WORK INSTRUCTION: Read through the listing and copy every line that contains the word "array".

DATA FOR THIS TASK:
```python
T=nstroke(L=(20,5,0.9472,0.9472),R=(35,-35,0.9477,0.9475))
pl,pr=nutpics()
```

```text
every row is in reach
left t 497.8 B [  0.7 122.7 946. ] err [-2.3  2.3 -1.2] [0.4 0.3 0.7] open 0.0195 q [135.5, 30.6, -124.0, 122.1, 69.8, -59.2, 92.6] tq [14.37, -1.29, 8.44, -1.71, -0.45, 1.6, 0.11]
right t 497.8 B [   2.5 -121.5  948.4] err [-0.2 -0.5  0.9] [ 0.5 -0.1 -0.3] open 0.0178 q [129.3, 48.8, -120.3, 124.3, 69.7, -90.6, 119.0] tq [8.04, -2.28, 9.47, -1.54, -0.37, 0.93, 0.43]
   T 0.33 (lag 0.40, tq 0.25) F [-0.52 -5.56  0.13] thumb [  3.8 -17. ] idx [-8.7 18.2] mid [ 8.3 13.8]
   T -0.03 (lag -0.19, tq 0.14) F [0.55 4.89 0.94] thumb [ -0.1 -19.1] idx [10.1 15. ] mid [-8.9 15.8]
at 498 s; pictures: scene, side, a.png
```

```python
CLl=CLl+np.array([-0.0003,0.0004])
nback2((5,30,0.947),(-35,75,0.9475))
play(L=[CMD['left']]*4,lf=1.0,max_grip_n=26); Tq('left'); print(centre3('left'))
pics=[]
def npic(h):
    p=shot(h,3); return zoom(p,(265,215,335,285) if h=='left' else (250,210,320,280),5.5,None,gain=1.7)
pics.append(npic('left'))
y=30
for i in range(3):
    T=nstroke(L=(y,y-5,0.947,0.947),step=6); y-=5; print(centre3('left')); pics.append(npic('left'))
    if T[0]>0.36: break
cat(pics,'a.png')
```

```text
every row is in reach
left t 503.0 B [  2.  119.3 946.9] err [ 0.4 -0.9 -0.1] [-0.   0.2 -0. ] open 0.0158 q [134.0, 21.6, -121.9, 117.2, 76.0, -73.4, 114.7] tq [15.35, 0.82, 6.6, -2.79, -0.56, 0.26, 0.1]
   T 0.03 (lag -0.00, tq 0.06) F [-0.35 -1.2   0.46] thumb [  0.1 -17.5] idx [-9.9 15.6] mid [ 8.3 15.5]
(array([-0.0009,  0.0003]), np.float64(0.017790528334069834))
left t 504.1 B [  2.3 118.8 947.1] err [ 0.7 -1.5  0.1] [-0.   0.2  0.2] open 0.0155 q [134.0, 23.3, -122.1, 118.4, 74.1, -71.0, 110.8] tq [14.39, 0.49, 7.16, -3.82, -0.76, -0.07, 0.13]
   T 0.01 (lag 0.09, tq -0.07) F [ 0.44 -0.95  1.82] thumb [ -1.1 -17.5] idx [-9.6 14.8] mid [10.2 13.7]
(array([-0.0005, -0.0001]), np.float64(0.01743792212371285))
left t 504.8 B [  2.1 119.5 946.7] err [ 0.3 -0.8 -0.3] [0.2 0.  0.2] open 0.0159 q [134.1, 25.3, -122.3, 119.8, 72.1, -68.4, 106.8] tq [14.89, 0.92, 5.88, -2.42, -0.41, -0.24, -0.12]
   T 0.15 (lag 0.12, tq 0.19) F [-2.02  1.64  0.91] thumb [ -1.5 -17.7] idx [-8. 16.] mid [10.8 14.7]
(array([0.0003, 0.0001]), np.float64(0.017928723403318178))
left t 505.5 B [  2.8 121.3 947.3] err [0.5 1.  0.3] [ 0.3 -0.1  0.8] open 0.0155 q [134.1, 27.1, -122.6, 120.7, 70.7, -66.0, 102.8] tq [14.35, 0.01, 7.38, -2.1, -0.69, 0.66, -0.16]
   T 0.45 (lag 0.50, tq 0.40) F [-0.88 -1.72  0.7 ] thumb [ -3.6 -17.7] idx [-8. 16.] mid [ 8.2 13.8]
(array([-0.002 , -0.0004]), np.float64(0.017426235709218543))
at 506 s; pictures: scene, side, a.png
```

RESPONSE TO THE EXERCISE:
CLl=CLl+np.array([-0.0003,0.0004])
(array([-0.0009,  0.0003]), np.float64(0.017790528334069834))
(array([-0.0005, -0.0001]), np.float64(0.01743792212371285))
(array([0.0003, 0.0001]), np.float64(0.017928723403318178))
(array([-0.002 , -0.0004]), np.float64(0.017426235709218543))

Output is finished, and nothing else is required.